Academic ArticlesExploring the role of machine learning in materials science and engineering

Exploring the role of machine learning in materials science and engineering

First Published:
29th September 2023
Last Modified:
25th October 2023
DOI
https://doi.org/10.56367/OAG-040-11110

In this paper, Professor Dane Morgan and Research Scientist Ryan Jacobs, from the University of Wisconsin, Madison, discuss their adventures in the field of machine learning in the areas of materials science and engineering

This paper gives a very brief and inevitably biased overview of machine learning (ML) in Materials Science and Engineering (MS&E), with examples taken from our own work with collaborators. We hope it conveys our excitement about the extraordinary potential of this new area of research.

MS&E focuses on developing materials with desired properties. It has led to materials innovations that underlie much of modern society, from the transistors in computers to the batteries in cars and smartphones. In recent decades, major advances in algorithms, computing power, and data access have made ML tools extremely powerful.

Our group and many others are exploring how ML tools can be used to enable new MS&E research and accelerate the process of materials discovery and optimization. (1)

Figure 1: Estimation of publications per year that use machine learning in materials science and engineering.
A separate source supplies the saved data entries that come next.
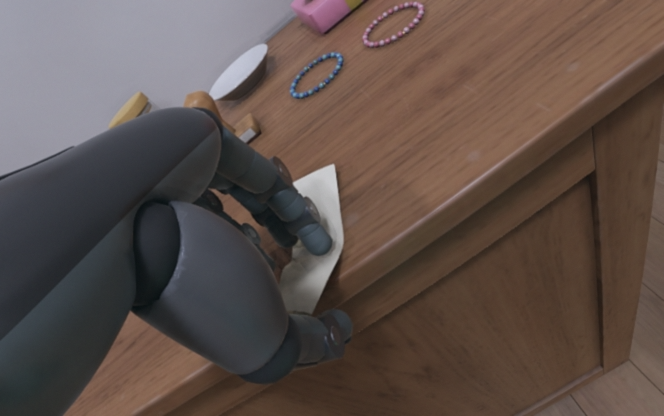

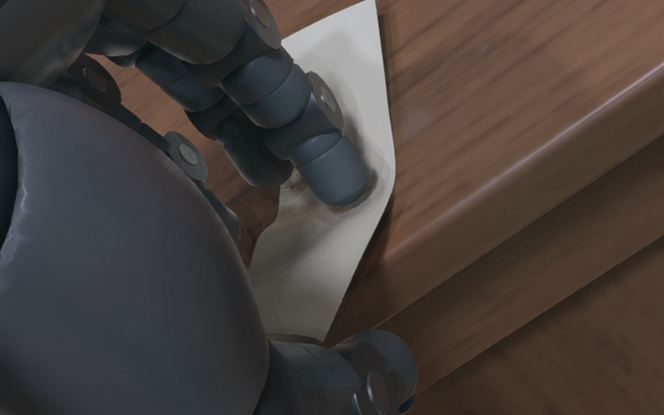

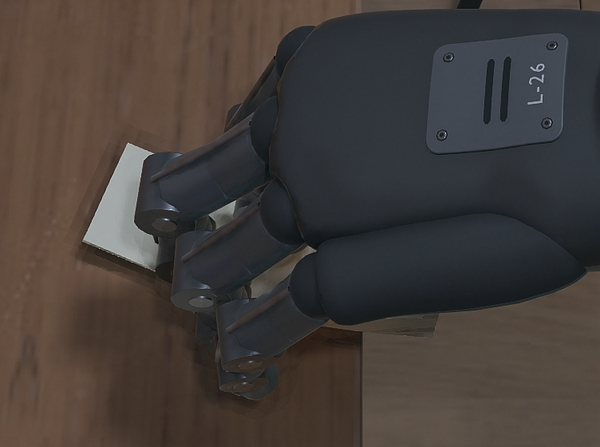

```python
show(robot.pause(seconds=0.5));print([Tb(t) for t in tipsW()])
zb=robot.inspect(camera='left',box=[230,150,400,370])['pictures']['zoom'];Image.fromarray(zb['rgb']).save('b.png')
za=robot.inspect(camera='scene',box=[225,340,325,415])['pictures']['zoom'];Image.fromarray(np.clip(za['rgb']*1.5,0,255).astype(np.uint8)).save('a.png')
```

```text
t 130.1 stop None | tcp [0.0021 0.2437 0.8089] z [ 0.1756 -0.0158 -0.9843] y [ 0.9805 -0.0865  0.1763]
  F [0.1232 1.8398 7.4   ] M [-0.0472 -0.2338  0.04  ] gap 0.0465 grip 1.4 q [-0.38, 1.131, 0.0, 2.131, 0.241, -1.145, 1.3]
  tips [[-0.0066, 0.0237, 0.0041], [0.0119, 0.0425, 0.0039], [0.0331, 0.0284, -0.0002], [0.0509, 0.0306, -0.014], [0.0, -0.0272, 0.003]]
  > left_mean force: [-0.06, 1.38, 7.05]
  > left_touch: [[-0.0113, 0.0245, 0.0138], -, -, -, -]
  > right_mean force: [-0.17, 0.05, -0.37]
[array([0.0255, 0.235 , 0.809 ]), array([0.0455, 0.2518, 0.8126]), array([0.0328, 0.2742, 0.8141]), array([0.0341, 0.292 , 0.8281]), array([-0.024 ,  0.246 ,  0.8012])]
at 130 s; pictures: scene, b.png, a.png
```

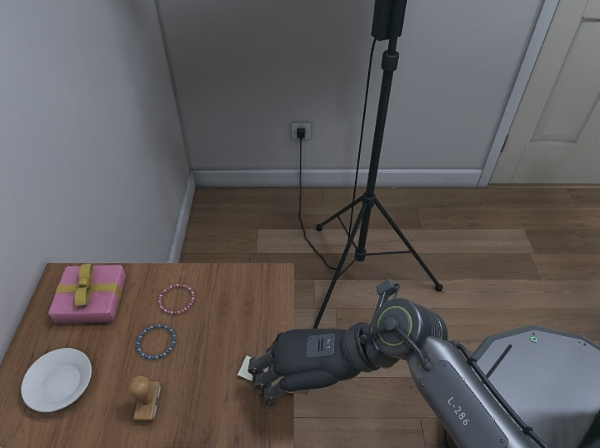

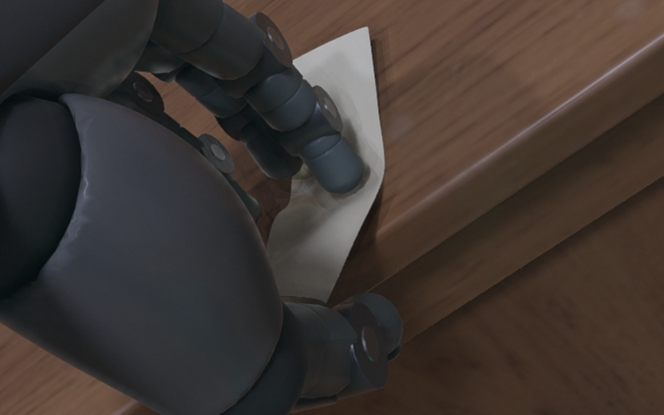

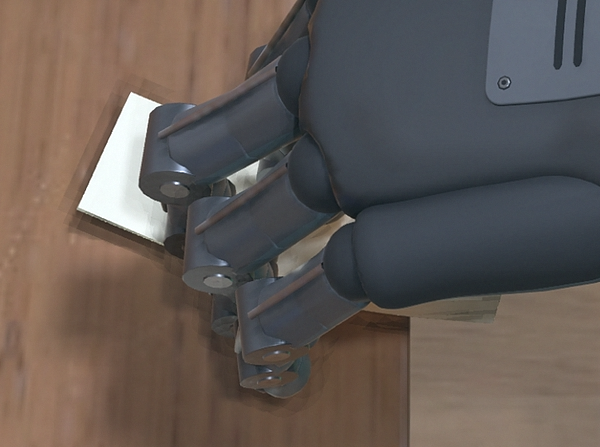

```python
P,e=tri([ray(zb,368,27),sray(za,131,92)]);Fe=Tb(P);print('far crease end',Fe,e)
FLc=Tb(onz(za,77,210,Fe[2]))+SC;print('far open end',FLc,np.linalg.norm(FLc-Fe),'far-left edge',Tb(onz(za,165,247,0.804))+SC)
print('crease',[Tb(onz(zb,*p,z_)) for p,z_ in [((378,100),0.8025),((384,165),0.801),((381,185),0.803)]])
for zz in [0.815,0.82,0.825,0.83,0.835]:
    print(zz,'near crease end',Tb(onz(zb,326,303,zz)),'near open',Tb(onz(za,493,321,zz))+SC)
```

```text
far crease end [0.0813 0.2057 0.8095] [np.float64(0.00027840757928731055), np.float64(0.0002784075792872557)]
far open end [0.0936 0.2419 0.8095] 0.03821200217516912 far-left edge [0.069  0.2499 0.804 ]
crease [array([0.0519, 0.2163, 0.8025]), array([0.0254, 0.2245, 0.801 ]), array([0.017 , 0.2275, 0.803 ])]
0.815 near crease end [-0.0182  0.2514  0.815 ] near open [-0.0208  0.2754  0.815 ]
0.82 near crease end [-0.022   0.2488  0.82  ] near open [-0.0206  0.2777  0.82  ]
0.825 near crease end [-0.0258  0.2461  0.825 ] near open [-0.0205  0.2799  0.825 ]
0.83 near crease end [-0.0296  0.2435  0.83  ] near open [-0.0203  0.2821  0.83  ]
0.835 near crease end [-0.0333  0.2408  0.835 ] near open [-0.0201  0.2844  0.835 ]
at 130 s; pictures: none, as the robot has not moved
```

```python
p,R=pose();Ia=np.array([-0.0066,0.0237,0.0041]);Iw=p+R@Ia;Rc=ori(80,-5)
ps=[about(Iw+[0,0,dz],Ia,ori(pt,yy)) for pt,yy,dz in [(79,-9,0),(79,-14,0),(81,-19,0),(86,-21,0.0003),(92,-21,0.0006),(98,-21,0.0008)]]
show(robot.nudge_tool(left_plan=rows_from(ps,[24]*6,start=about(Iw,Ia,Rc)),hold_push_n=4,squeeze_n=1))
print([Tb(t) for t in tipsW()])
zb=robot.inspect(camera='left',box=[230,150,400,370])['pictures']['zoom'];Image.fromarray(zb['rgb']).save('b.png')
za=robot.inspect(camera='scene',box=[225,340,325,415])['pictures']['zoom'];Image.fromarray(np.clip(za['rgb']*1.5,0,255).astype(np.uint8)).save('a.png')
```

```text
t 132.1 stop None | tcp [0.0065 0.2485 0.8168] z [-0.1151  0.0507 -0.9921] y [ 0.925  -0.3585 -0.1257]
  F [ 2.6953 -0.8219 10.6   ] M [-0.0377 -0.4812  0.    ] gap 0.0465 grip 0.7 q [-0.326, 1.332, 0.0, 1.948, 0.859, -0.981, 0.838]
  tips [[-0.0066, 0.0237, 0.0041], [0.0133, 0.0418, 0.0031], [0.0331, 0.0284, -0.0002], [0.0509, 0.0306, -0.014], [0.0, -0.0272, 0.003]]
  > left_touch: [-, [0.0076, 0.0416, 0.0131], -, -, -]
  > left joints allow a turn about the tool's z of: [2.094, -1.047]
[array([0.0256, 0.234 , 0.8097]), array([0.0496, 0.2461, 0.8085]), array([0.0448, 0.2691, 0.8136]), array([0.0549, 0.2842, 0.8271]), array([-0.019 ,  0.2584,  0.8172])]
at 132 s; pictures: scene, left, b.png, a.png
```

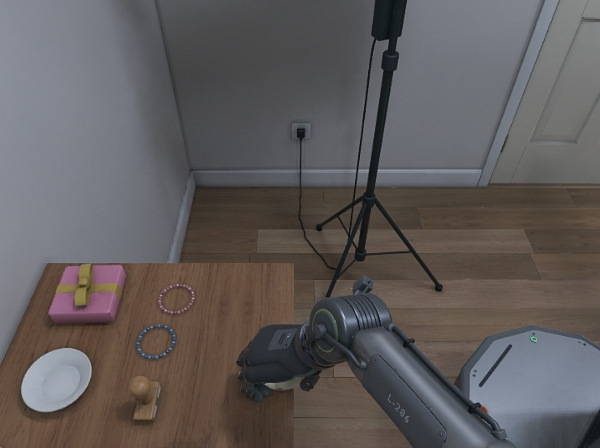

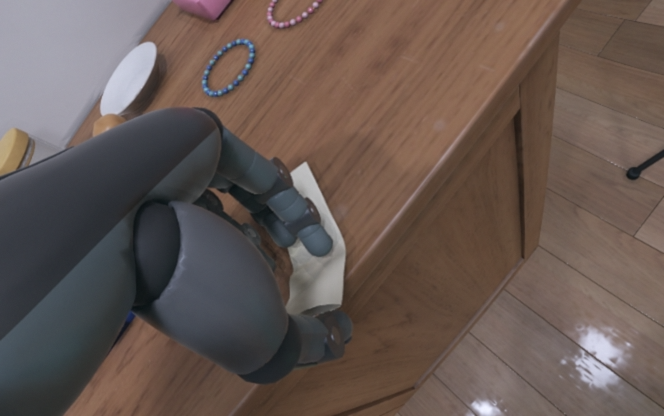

Based on data from Web of Science.
Figure 1: Estimation of publications per year that use machine learning in materials science and engineering. Based on data from Web of Science.

Figure 1 shows the approximate publication rate of papers on ML and materials science and engineering.

Two significant inflections can be seen in the data, which we speculate may relate to the popularization of data- centric thinking and funding opportunities that arose around the successful sequencing of the human genome in 2000, and then the nearly simultaneous adoption of the Materials Genome Initiative (MGI) in 2011 and the breakout success of deep learning in the ImageNet Large Scale Visual Recognition Challenge in 2012 (ILSVRC2012).

The role of ML in materials science and engineering

It is helpful to organize the role of ML in MS&E around three broad categories (i) property predictions, (ii) data-driven models, and (iii) machine interpretations.

Category (i) uses patterns in existing materials data to make property predictions on new materials, e.g., to guide future experiments or increase database sizes.

As an example in this category, we have worked with collaborators to develop models that predict radiation embrittlement of nuclear steels from their composition and irradiation conditions (2) [Figure 2(a)]. Our MAterials Simulation Toolkit – Machine Learning (MAST-ML) largely automates developing a wide range of such ML models, including uncertainty quantification, and is accessible for even novice users. (3)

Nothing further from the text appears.